5x-4y=24
4y-5x=-24
what is the solution of the systme of equations? ( i guess no solution)
is the sytem consistant or inconsistant? (i guess consistant)
is it dependent or independent
(i guess dependen)
To find the solution to the system of equations:
5x - 4y = 24 -----(1)
4y - 5x = -24 -----(2)
We can solve this system of equations by using the method of elimination.
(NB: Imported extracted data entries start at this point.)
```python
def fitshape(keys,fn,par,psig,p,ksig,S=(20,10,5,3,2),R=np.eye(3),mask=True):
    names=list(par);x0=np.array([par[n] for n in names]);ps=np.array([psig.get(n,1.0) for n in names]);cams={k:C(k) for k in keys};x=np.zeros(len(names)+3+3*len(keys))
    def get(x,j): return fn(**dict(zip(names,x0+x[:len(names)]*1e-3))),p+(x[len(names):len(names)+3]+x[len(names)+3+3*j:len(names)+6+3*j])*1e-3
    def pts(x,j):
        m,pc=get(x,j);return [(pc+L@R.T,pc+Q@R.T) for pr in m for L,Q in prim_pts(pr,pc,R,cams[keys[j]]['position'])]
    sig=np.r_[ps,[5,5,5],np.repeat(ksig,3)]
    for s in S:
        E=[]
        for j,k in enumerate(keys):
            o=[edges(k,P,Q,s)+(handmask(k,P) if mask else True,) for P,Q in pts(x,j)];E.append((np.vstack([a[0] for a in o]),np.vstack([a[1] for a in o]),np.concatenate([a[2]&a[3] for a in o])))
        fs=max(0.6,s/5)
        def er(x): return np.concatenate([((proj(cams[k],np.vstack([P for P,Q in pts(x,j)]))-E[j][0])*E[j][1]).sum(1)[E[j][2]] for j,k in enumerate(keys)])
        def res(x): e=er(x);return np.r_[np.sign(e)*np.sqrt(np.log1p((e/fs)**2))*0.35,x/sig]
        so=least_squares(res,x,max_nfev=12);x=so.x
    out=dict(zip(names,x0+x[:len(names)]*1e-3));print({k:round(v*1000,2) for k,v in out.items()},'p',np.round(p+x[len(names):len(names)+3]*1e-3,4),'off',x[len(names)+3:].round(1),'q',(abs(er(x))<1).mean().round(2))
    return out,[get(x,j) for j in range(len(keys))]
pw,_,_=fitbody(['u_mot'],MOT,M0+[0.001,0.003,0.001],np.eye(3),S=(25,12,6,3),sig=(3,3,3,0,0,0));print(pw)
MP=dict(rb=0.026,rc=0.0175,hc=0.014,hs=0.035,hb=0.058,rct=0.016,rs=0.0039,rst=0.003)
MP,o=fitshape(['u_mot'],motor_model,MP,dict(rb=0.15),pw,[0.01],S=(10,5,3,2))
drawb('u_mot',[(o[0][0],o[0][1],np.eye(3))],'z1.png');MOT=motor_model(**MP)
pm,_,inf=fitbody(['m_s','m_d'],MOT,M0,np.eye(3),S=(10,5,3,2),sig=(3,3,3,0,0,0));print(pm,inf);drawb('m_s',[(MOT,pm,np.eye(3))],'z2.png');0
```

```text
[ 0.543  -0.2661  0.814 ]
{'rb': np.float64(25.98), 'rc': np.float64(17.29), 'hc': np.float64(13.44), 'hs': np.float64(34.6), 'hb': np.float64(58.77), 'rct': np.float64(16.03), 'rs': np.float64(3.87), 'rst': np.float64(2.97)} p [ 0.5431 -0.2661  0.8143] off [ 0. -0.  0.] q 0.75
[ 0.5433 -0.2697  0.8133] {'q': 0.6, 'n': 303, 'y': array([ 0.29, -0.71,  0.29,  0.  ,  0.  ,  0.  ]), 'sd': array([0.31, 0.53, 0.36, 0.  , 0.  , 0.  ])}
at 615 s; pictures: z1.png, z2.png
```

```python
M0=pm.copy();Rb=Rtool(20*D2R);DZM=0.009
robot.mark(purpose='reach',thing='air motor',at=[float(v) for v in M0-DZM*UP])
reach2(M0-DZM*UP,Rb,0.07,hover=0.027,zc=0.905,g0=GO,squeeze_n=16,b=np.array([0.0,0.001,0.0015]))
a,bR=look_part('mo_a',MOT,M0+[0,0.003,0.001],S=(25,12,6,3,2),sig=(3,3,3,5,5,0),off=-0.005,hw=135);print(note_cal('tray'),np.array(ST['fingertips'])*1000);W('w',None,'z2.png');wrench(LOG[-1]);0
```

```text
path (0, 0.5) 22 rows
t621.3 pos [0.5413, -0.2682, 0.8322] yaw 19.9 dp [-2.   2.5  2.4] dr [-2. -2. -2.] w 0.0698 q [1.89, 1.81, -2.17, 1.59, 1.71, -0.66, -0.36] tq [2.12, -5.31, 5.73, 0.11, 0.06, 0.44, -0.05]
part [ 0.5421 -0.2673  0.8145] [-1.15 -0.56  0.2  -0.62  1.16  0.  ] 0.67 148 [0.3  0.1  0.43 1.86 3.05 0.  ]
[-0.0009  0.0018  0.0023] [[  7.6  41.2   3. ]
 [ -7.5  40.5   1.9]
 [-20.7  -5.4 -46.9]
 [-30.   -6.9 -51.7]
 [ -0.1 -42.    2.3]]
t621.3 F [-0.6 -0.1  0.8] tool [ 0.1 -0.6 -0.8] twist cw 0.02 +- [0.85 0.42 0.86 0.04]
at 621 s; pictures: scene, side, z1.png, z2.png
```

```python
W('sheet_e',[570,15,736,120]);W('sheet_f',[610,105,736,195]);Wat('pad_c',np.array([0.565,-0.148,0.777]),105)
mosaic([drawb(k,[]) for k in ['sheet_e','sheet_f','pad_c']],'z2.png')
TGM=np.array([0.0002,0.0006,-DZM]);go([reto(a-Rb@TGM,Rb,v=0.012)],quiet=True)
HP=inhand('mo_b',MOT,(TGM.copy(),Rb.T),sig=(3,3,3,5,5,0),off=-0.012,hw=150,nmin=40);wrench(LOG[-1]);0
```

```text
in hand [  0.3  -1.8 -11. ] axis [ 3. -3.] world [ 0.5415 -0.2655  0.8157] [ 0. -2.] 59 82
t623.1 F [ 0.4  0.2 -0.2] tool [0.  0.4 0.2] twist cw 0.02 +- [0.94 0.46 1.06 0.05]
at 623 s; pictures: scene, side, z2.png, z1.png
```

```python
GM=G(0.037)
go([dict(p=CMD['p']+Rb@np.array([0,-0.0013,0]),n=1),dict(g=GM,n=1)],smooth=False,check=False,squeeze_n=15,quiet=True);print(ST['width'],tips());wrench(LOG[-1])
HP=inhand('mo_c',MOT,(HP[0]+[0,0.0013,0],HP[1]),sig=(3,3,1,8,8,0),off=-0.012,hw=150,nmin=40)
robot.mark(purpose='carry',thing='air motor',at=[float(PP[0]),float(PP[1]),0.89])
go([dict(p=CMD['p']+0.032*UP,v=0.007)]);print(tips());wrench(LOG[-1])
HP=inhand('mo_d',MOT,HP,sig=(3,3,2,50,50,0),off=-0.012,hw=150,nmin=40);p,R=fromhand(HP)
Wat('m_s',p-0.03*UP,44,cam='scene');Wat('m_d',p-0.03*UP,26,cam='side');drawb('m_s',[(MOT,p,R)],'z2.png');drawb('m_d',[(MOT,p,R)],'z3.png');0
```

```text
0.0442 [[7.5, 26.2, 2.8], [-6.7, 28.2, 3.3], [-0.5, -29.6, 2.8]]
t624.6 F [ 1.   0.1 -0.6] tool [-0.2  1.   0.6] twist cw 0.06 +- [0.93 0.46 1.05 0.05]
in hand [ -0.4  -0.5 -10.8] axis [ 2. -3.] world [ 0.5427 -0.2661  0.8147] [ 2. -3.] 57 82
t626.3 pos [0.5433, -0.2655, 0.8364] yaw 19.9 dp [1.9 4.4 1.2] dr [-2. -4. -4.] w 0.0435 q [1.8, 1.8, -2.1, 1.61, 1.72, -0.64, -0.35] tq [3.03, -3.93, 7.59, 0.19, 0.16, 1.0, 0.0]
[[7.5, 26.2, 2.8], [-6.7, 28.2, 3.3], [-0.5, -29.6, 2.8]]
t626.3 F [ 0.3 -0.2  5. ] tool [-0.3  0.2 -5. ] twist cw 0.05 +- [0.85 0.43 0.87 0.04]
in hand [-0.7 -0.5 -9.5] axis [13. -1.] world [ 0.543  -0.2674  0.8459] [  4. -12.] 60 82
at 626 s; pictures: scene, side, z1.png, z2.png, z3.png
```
The idea is to add or subtract the equations in a way that eliminates one of the variables.
To eliminate variables, let's multiply equation (2) by -1:
-1(4y - 5x) = -1(-24)
-4y + 5x = 24
Now, let's add equation (1) and equation (2) together:
(5x - 4y) + (-4y + 5x) = 24 + 24
5x - 4y - 4y + 5x = 48
10x = 48
Divide both sides of the equation by 10:
x = 48/10
x = 4.8
Now substitute the value of x into either equation (1) or (2). Let's use equation (1):
5(4.8) - 4y = 24
24 - 4y = 24
-4y = 0
y = 0
Therefore, the system of equations has a unique solution, which is x = 4.8 and y = 0.
The system of equations is consistent because it has a solution.
The system of equations is independent because it has a unique solution. If two equations are dependent, they represent the same line and have infinitely many solutions. In this case, the two equations have different slopes and y-intercepts, indicating they are independent.